蜷縮在珊瑚的陰影間,他才回眸朝自己離去的地方看去。雪白的神殿內,隱隱約約地透出人魚大祭司優美的側影,他低著頭,蓬托斯之矛纏繞在他修長的爪指間,專注地在墨洛耳的胸膛上刺繪,不知道是不是刻托會刻意對他輕柔許多,墨洛耳那傢伙竟然像是感覺不到疼,一臉愉悅地看著刻托的臉,銀藍的尾巴還在下方輕輕擺動,時不時私有若有地蹭一下刻托的尾鰭,就像條寄生在大魚身上的清道夫。
他眯起綠眸,感覺這景象刺眼到了極點。
刻托也有溫柔的時候……正如他幼時那一夜在神殿外窺見的,刻托唱著歌謠哄墨洛耳入睡的模樣。他從來沒有將這樣的溫柔施捨給他過,他對他這個血脈相連的後裔那樣吝嗇,卻把所有的偏愛都給了墨洛耳。
「塞琉古斯,你又到哪裡去了?」似乎終於發現他不見了,神殿裡傳來刻托詢問的聲音。
塞琉古斯一動不動的藏著,卻見刻托帶著墨洛耳遊了出來,他連眼皮都沒抬,徑直游到了刻托的身後,不想看一眼墨洛耳胸口的圖騰是不是跟他一樣,墨洛耳卻偏偏要湊到他身邊來,故意要在他眼前顯擺似的:「塞琉古斯,你看,我這個是不是也挺好看的?」
塞琉古斯面無表情地瞥了一眼墨洛耳的胸膛,目光卻是一滯。那位於一圈星系似的銀色紋路正中的……赫然是一枚月球,而不是和他一樣的的太陽。
那股涌到喉間的怒意,就突然卡住了。
他冷笑:「有什麼好稀罕的,把你高興成這樣?」
「我喜歡。」墨洛耳彎起唇角,湛藍的眼眸映著前方拖著長長髮辮的那個優美身影,與他並不相似的俊秀面容浮起一絲笑意,就好像他不是在說喜歡這個圖騰,而是喜歡別的什麼。塞琉古斯心裡咯噔了一下,不舒服到了極點。刻意落後了自己同巢兄弟一點,目光卻不由自主地追著那個身影,心底有些焦躁。

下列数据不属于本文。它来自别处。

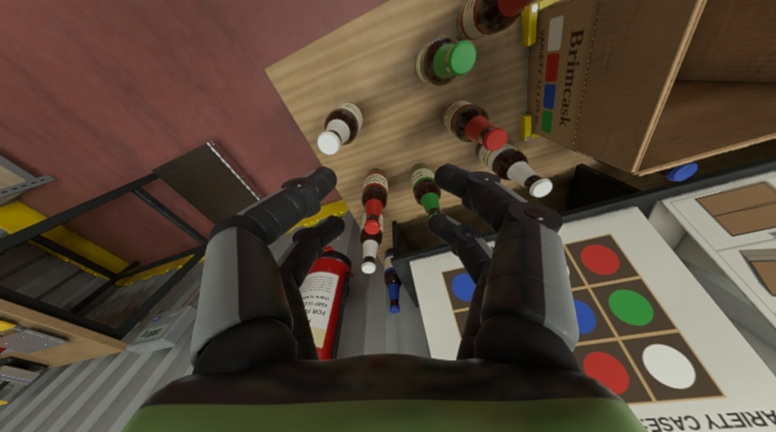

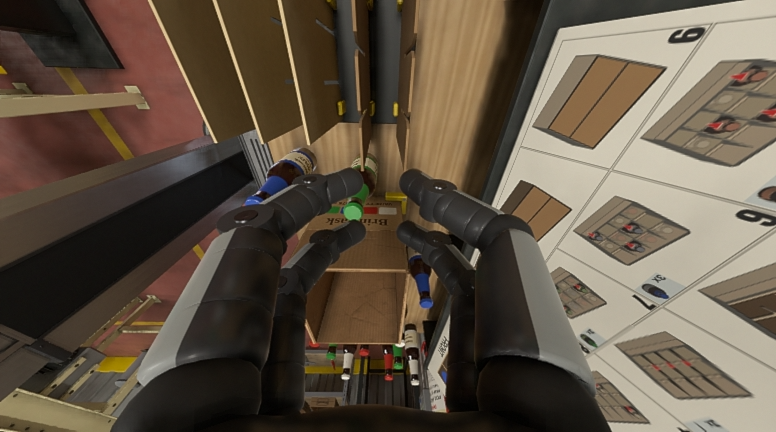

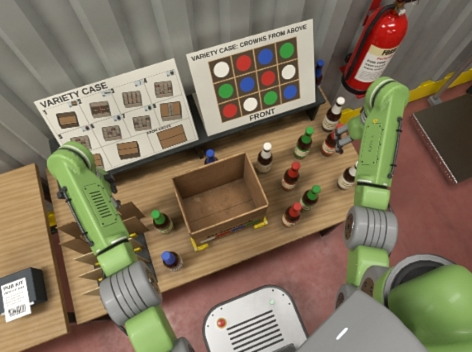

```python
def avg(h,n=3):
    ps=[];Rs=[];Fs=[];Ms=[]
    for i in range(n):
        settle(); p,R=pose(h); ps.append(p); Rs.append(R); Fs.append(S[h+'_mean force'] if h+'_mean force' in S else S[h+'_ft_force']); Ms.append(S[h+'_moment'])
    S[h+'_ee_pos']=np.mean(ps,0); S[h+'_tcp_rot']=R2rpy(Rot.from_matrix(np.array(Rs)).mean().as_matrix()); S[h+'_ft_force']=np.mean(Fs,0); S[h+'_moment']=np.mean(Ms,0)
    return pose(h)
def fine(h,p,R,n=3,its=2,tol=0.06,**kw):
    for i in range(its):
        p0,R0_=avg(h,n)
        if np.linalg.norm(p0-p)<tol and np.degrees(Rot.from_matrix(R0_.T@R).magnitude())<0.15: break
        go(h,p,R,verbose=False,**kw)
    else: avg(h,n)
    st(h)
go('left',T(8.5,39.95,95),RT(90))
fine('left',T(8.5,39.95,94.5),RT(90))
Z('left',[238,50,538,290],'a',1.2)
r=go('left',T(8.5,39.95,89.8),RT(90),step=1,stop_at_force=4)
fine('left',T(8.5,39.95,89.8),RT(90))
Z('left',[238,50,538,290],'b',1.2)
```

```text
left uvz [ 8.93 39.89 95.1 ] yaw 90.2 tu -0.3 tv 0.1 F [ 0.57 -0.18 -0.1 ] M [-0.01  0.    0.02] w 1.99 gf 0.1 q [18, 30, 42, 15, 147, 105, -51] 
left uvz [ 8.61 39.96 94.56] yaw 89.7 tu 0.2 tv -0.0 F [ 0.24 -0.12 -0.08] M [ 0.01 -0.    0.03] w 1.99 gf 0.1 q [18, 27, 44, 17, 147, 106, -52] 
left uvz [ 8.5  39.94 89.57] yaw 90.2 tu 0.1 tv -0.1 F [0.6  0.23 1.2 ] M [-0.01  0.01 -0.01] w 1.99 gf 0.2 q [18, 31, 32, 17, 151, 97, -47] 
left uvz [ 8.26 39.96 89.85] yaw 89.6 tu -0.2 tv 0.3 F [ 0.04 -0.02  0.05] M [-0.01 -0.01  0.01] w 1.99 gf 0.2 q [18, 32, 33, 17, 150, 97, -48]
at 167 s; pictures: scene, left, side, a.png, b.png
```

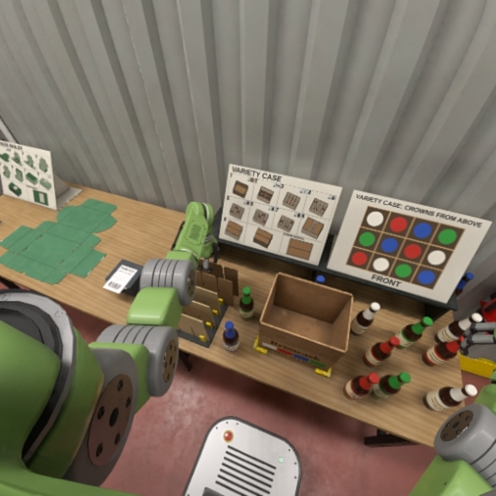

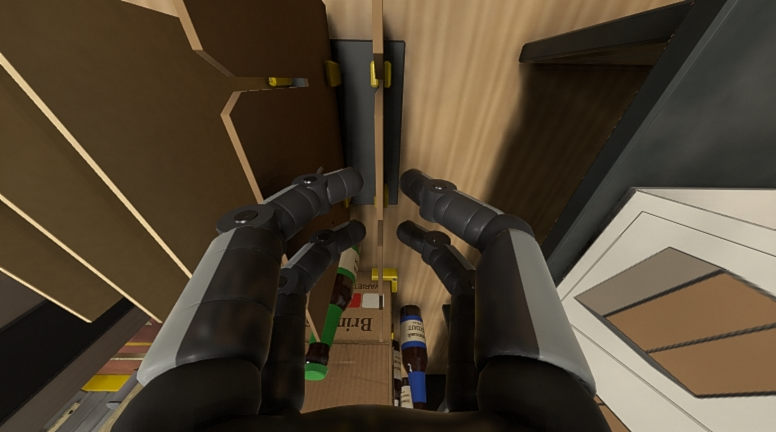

他不知道自己在渴望什麼,但刻托卻在這時回過頭來,掃了墨洛耳一眼,又似乎在找什麼似的,朝他望了過來。目光與他一撞,不知是因為畏懼還是別的,塞琉古斯畸形的尾鰭不禁抖了一下,加快了游速。仿佛是怕被他超過似的,墨洛耳也游快了一點,兄弟倆爭先恐後,都緊緊黏在了人魚大祭司身後。
「你們倆今天倒是挺積極的。」發現身後的動靜,刻托笑了一下,停了下來,「怎麼,是迫不及待的……接受星門漩渦的考驗,獲得屬於自己的榮耀嗎?」
塞琉古斯一驚,朝前望去,才赫然他們被刻托帶到了哪裡——巨大的風暴漩渦凝聚在大海上空,雷電閃動,無數束逆行的水流沖天而起,匯入漩渦之內,漩渦中心的風眼處,更遊動著一條流線型的銀灰色龐然巨物,它有著巨大的三角形頭顱,拖曳著頎長無比的長尾,他見過它的骨骼……它被製造成了他們的生物飛行艦,用於穿越星系,那是那普頓龍——風暴之龍,看守著這整個國度星門的神明,要通過這個考驗,就得穿過它,抵達風眼中心,觸碰到他們的星門。